The array is setup in the raid controller bios. If it is built into your mobo, it may be in the mobo bios. On my rig, i have a pci raid controller, and during bootup I get a special menu for the raid controller with the option to press "CTRL A" I think to open the config. This is very similar to a scsi card config.
 
you have to start in the bios there is a raid configuration utility included with your sata chipset. siig is ctrl plus s or f4 I don?t know what promise uses but its the same general idea.
once you get into the utility it will list the individual hdds and options.here you can build the raid set, if you already have a raid set built then it allows you to fix some problems or break/rebuild the set. there is also a low level format option that is handy for restoring a buggy drive. for speed choose raid 0 for redundancy and data protection choose raid 1. what raid 0 does is basically takes 2 physical drives and stripes them together to create one virtual drive twice as big as the smallest drive in the set. since all data is then simultaneously read or written to two drives at the same time you get twice the speed. for most xp systems running sata with raptors that means about 120 m/sec but I have looked at the io graph on several sata systems and it is not clean very spiky compared to ide. you can confirm this with a little tool called hdspeed "try this and let me know please" so what you have with a raid 0 is one bigger virtual drive and that?s what the bios and windows sees you can do with this drive whatever a single drive will do. just twice as fast word of warning though it would be better to get a hdd tray and have several storage disks than to repartition an existing drive and if you use sata they will be hot swapable too
 
Are the hard drive failures in Raid 0 configs still in the higher range ( IDE or SATA ) as they were a couple years ago ? Or are manufactures making drives of better quality and thus HDD's are fairing better in Raid 0 setups ?
 
Originally posted by: MidasKnight
Are the hard drive failures in Raid 0 configs still in the higher range ( IDE or SATA ) as they were a couple years ago ? Or are manufactures making drives of better quality and thus HDD's are fairing better in Raid 0 setups ?

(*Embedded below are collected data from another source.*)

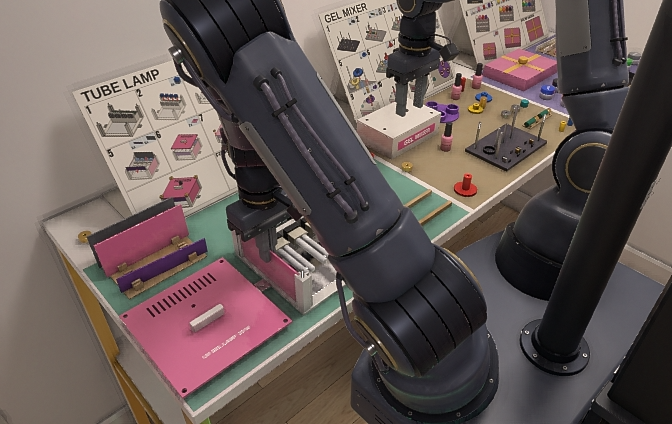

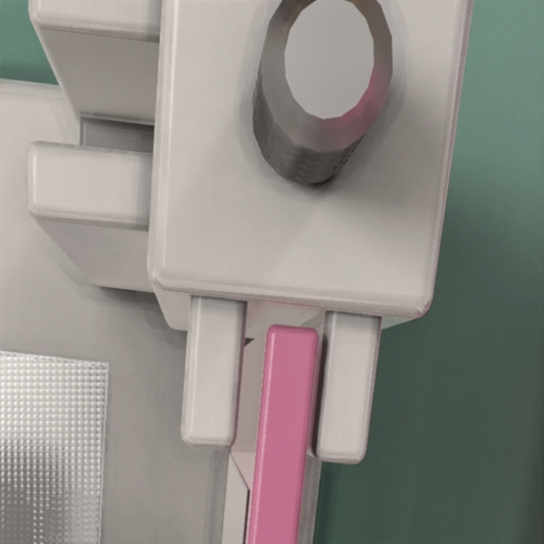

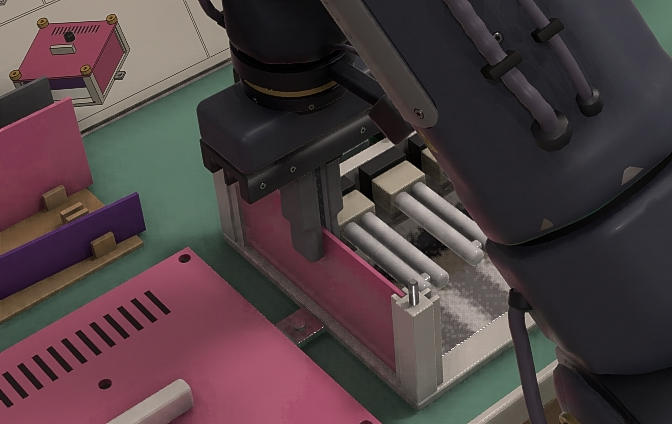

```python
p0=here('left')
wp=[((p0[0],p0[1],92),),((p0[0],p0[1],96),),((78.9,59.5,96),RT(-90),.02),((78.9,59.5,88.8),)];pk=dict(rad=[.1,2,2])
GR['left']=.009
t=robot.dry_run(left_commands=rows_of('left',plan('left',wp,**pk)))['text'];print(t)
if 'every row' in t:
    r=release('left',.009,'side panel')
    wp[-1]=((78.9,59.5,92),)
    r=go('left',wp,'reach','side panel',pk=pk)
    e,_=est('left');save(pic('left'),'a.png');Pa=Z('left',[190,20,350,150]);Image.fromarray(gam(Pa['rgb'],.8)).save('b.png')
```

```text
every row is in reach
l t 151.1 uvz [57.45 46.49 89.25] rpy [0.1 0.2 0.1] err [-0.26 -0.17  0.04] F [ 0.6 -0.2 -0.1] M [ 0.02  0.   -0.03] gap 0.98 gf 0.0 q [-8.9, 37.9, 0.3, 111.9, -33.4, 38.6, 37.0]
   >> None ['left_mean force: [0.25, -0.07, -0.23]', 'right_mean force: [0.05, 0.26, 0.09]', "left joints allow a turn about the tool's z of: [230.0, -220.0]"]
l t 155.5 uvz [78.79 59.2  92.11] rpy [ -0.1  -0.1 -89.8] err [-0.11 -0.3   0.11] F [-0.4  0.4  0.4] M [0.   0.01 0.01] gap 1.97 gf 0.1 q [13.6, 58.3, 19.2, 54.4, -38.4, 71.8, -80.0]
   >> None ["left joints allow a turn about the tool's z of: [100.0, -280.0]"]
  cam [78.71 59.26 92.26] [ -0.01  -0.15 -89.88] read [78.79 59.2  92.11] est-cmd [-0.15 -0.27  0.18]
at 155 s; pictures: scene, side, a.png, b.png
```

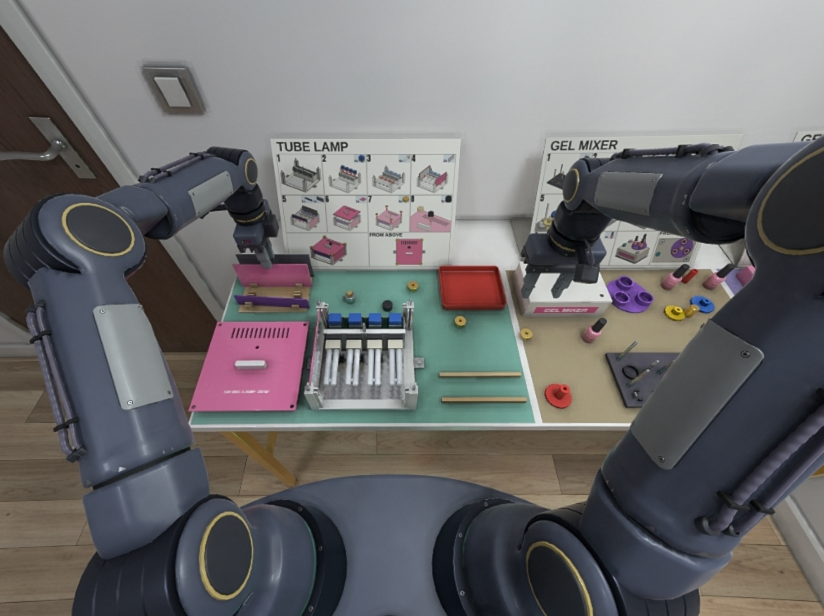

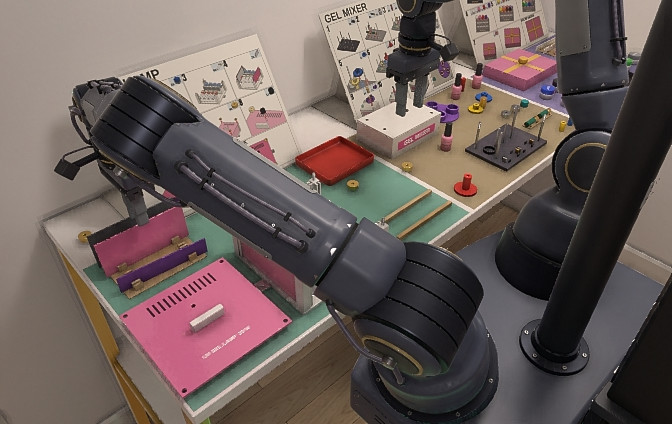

I have been running RAID 0 for the last 3-4 years and have has on problem. I am even using my orignal 2 drives.
 
Originally posted by: MidasKnight
Are the hard drive failures in Raid 0 configs still in the higher range ( IDE or SATA ) as they were a couple years ago ? Or are manufactures making drives of better quality and thus HDD's are fairing better in Raid 0 setups ?

There's nothing inherent in RAID0 that would make the drives themselves more likely to fail... your question makes little sense.